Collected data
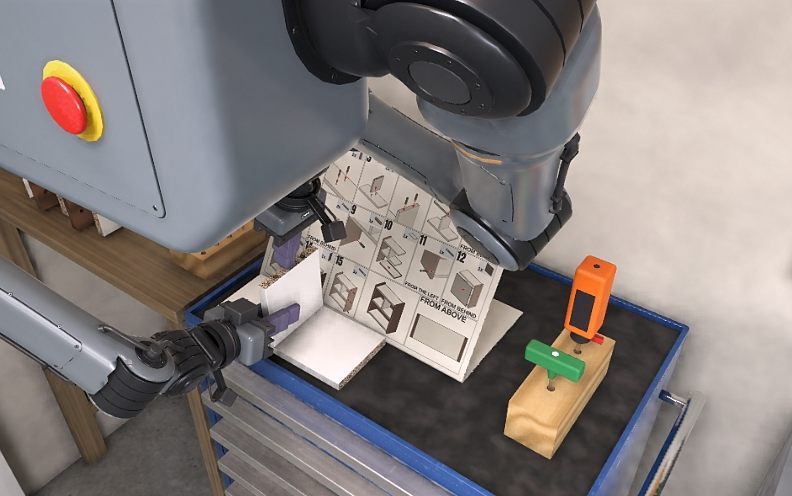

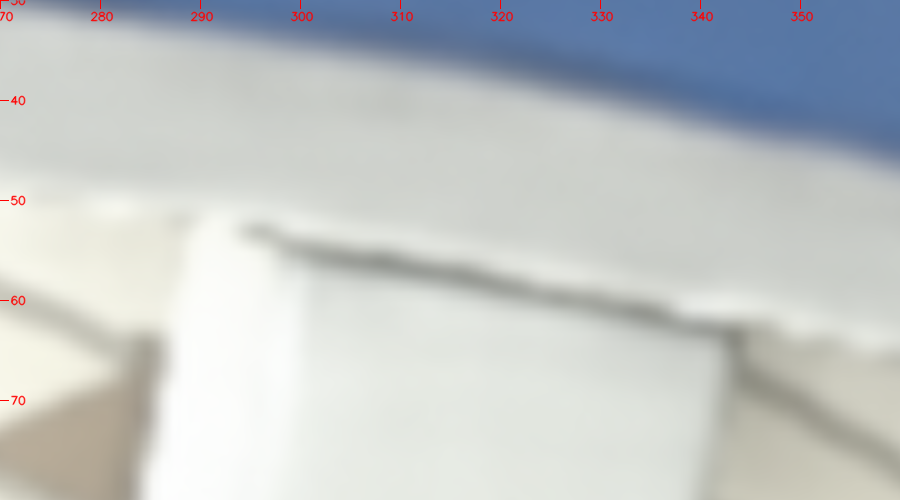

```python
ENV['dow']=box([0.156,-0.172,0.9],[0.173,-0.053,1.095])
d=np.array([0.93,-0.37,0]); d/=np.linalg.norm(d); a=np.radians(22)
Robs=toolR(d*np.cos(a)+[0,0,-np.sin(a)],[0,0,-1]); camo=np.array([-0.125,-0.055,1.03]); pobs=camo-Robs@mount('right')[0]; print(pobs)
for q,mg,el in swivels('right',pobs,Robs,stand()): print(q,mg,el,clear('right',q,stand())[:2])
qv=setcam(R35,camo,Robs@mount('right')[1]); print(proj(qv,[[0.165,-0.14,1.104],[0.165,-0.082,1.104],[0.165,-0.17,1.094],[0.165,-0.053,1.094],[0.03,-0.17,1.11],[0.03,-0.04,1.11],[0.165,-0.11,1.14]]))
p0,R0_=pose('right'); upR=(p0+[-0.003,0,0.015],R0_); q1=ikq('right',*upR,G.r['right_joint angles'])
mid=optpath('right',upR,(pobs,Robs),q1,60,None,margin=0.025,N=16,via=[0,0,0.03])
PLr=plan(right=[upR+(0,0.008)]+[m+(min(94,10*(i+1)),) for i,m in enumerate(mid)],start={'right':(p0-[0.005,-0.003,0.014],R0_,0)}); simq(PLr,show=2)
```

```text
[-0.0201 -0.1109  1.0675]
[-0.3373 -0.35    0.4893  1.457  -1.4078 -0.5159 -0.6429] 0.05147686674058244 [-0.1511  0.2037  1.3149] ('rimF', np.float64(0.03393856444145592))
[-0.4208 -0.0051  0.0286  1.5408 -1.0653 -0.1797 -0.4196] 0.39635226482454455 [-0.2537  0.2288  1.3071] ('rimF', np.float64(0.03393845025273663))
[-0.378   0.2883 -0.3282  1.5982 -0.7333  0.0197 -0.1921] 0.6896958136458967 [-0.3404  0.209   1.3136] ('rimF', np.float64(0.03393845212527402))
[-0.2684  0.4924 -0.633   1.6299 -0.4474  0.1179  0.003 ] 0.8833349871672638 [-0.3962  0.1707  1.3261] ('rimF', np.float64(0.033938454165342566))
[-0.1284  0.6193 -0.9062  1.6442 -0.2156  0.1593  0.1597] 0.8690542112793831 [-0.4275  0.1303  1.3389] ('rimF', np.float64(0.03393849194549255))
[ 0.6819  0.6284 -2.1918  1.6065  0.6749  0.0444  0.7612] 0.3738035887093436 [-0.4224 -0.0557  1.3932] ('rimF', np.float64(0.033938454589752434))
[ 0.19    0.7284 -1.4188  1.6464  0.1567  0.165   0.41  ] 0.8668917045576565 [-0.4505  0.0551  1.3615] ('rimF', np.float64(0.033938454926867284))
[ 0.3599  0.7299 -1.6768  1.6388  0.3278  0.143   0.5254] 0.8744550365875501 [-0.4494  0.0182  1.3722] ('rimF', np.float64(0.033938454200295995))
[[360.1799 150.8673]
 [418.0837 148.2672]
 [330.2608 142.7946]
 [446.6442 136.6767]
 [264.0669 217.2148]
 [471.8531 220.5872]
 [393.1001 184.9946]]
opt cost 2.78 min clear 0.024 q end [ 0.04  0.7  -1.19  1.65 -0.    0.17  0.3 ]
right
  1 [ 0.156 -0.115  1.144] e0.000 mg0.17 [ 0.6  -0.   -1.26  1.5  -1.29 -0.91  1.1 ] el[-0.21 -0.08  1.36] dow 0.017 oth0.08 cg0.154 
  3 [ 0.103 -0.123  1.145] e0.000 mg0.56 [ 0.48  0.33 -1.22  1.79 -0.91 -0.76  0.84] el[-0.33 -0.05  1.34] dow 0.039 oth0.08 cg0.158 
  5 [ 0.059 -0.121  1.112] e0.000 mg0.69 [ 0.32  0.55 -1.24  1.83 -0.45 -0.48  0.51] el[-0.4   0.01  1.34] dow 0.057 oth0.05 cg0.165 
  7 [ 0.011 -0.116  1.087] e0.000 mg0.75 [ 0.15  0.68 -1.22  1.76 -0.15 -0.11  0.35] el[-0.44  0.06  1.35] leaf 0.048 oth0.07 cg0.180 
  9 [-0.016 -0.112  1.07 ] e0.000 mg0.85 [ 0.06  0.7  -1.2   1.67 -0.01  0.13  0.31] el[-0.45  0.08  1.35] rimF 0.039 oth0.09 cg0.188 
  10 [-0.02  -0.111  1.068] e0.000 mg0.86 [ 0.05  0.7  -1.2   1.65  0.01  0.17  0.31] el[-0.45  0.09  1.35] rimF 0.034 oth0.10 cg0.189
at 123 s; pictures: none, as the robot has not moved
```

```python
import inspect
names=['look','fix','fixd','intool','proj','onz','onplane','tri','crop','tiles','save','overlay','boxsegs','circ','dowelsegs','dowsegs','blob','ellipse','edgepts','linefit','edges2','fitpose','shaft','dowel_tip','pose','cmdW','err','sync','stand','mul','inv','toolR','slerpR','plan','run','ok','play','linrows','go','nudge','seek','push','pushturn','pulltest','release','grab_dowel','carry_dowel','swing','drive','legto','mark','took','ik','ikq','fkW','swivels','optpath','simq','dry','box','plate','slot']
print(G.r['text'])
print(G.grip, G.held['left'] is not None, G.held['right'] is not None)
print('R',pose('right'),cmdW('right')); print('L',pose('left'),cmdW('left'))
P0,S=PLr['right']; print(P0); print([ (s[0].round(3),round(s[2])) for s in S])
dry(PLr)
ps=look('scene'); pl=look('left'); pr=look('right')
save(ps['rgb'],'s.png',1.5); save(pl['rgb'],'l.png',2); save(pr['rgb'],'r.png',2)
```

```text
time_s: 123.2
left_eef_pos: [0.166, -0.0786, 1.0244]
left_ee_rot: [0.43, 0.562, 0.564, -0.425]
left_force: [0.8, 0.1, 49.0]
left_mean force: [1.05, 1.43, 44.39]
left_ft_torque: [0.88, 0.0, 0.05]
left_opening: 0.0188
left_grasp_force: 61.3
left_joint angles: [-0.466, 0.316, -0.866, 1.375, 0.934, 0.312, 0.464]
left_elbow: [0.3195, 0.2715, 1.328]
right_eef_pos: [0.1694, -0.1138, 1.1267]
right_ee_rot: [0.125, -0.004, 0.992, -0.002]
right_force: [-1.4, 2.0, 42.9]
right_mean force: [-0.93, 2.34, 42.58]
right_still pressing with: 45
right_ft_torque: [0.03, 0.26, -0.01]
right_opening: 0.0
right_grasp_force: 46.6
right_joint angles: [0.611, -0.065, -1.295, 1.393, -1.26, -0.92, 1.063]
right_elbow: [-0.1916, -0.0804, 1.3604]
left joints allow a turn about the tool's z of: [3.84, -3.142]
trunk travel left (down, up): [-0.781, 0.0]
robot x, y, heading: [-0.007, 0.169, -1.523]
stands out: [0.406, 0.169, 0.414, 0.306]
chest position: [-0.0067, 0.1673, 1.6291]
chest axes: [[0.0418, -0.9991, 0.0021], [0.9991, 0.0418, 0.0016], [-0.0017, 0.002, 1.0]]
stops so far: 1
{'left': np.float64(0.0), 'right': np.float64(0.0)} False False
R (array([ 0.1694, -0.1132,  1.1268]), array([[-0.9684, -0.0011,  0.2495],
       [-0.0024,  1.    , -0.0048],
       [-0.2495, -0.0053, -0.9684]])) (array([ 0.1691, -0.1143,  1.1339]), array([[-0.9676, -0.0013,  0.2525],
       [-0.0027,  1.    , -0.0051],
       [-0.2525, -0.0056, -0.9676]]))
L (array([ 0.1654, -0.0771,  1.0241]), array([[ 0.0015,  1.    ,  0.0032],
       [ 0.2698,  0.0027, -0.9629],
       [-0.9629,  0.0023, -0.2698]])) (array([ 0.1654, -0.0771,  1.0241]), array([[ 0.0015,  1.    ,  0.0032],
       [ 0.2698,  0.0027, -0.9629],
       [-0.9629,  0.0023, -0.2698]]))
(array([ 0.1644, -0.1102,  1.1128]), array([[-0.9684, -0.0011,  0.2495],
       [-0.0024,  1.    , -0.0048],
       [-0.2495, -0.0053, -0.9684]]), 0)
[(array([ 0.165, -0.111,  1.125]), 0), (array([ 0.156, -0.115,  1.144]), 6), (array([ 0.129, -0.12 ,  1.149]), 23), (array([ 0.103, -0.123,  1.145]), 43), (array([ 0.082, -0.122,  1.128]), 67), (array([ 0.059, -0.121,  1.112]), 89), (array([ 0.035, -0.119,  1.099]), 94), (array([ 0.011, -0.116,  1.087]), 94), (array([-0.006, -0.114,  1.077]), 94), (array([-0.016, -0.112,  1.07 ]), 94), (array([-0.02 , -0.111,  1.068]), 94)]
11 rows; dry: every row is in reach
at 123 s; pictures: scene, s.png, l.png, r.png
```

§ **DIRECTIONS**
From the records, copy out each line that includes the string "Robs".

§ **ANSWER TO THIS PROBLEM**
Robs=toolR(d*np.cos(a)+[0,0,-np.sin(a)],[0,0,-1]); camo=np.array([-0.125,-0.055,1.03]); pobs=camo-Robs@mount('right')[0]; print(pobs)
for q,mg,el in swivels('right',pobs,Robs,stand()): print(q,mg,el,clear('right',q,stand())[:2])
qv=setcam(R35,camo,Robs@mount('right')[1]); print(proj(qv,[[0.165,-0.14,1.104],[0.165,-0.082,1.104],[0.165,-0.17,1.094],[0.165,-0.053,1.094],[0.03,-0.17,1.11],[0.03,-0.04,1.11],[0.165,-0.11,1.14]]))
mid=optpath('right',upR,(pobs,Robs),q1,60,None,margin=0.025,N=16,via=[0,0,0.03])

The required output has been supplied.